More rhythmical motions can be exhibited if a plurality of brooms are mounted in the extending direction of the crank shaft.

Even if the cleaner is backed, the clutch means interrupts the transmission of rotations from the wheels to the crank shaft. As a result, the broom is not rocked so that no dust is swept back to the cleaning surface.

Since, the rotation transmission ratio is set at the aforementioned value, the cleaner can be carried forward without the desk top being left unswept by the broom.

Since the broom and the crank shaft are connected by inserting the latter into the cut portions of the elongated slots of the former, the number of parts is reduced to facilitate the assembly of the cleaner, and the unnecessary upward movement of the broom is eliminated.

Since the broom is formed with the engaging portion, it is prevented from protruding more than necessary from the lower face of the frame, even if the cleaner body is lifted up. Thus, it is possible to avoid the disadvantage of disabling the broom from being rocked or damaged.

Since the brush at the lower end portion of the broom and the dust entrance at the leading edge of the dust case are pushed to contact with the cleaning surface, the dust can be smoothly swept into the dust case by the broom.

Since the dust having a size to be swept in is selectively brought into the cleaner by the selecting members, any oversize dust will not be caught to disable the operation so that the cleaning operation can be accomplished stably and reliably.

If the belts are made to run on plural wheels, the contact area between the belts and the cleaning surface is enlarged to ensure the transmission of the forward force of the cleaner to the crank shaft.

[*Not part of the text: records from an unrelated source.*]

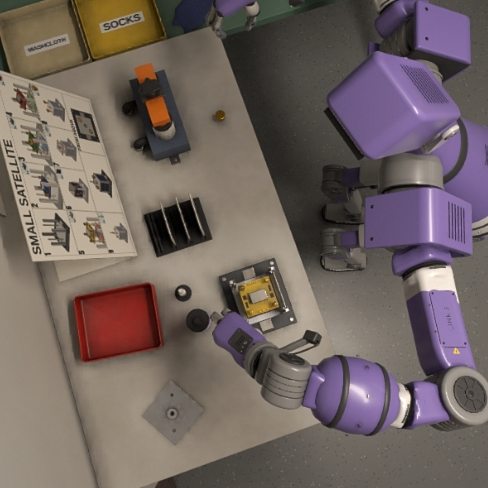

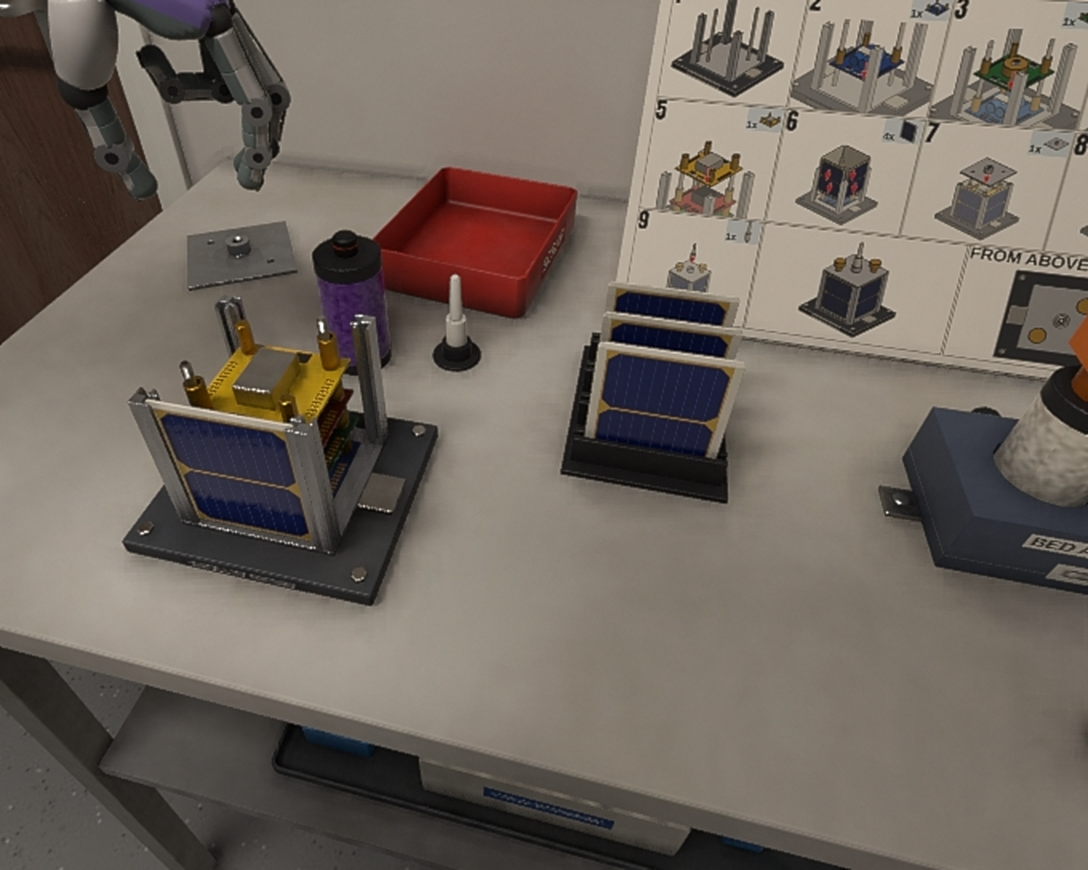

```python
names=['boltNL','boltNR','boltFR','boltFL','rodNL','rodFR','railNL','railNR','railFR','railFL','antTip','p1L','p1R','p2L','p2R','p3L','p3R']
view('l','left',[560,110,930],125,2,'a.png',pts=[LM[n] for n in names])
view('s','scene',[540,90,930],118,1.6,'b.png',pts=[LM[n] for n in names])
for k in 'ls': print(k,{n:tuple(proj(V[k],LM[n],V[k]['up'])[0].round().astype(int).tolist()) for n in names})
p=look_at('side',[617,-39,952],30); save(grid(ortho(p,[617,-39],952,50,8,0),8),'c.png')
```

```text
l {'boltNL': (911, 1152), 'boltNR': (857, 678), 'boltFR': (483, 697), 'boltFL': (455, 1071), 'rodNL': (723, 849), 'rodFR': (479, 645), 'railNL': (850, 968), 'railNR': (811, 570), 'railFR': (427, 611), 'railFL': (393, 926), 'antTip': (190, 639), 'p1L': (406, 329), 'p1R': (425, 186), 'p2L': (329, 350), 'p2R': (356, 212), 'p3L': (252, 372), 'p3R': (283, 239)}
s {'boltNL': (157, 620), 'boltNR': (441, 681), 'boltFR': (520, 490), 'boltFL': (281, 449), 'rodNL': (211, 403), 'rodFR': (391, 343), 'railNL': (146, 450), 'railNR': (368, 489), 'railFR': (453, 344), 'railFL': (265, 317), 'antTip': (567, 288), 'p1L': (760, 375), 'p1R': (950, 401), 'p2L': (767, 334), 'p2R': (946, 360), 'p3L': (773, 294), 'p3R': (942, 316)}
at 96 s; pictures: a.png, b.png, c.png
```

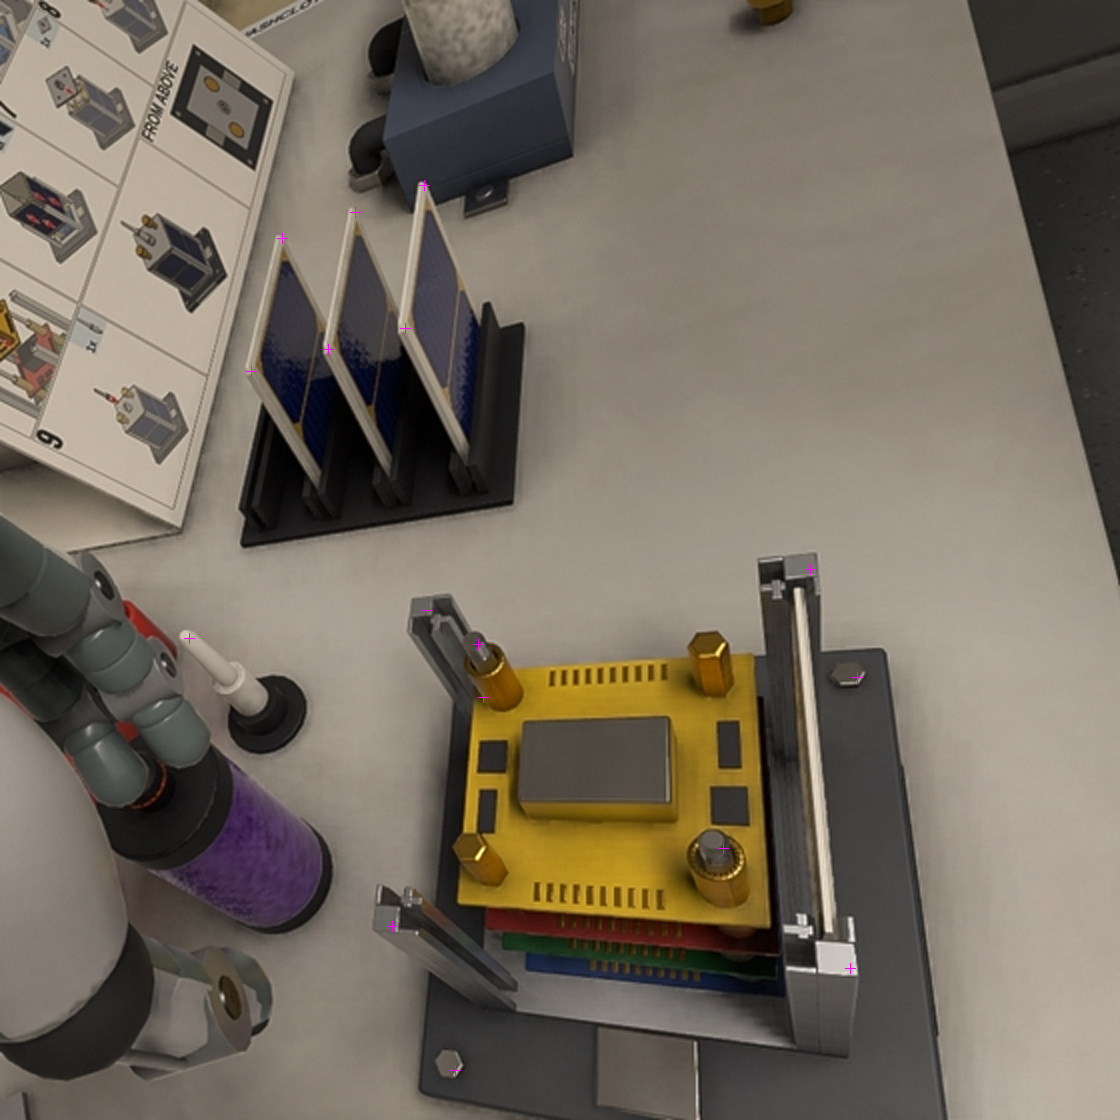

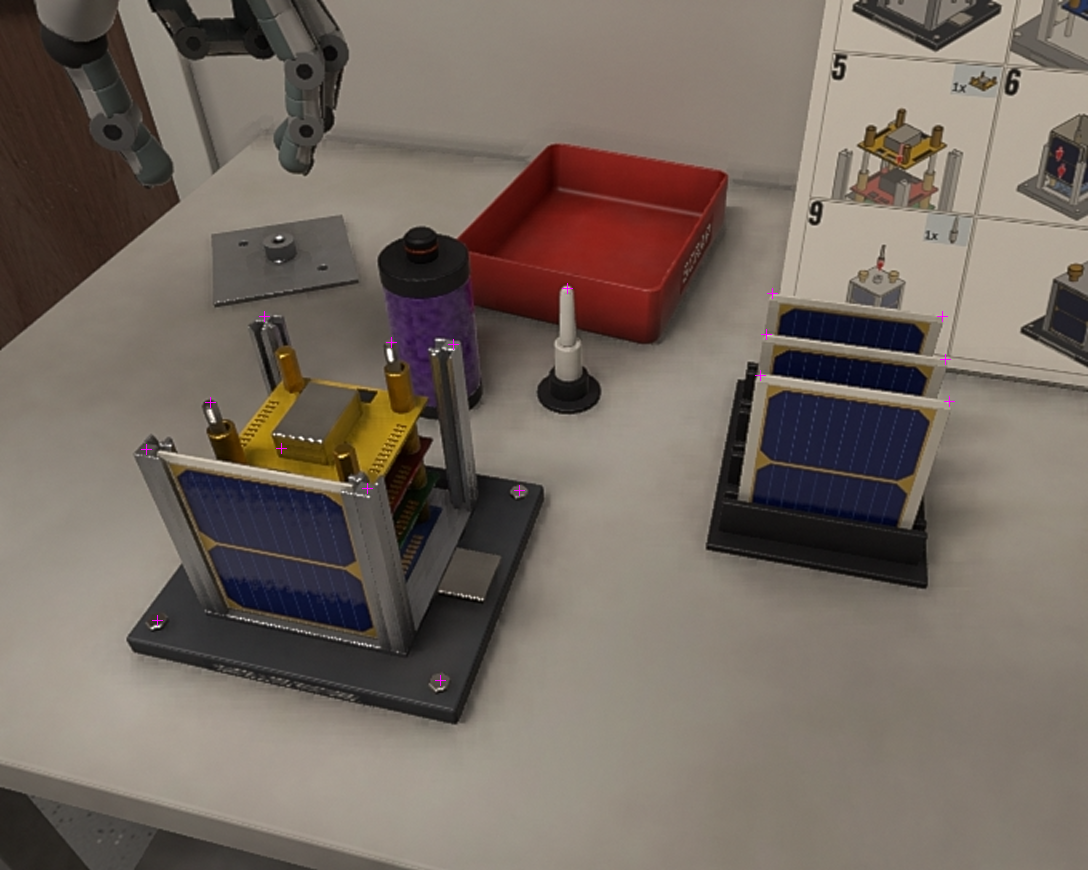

Although the present invention has been described through specific terms, it should be noted here that the described embodiments are not necessarily exclusive and that various changes and modifications may be imparted thereto without departing from the scope of the invention, which is limited solely by the appended claims.

Claims

1. A desk top cleaner for cleaning an underlying surface comprising:

a frame having a support means;

a crank shaft rotatably mounted on said frame;

broom means having a lower portion formed with a brush and an upper portion engageable by said support means;

operable means operably disposed between said broom means and said crank shaft such that rotation of said crank shaft effects back and forth movement of said broom means relative to said frame to thereby effect sweeping of said underlying surface;

drive means on said frame for rotating said crank shaft;

dust receiving means on said frame for receiving the dust swept by said broom means, said dust receiving means having a dust entrance portion which is made of a resilient material to resiliently engage said underlying surface to be swept;

said dust receiving means comprising a dust receiving chamber having a dust entrance portion, said dust receiving chamber having a forward part and a rear part with said forward part being ahead of the rear part considered in the direction of movement of the desk top cleaner when it is effecting its cleaning action, said dust entrance portion being disposed at said forward part;

pivot means pivotably mounting said dust receiving means on said frame; and

resilient engaging means between said dust receiving chamber and said frame for resiliently urging said dust receiving chamber in a pivotal direction in which said dust entrance portion resiliently engages said underlying surface to be swept, said resilient means being disposed at said rear part of said dust receiving chamber, said resilient means comprising resilient portions on said dust receiving chamber, and projections on said frame engaged by said resilient portions.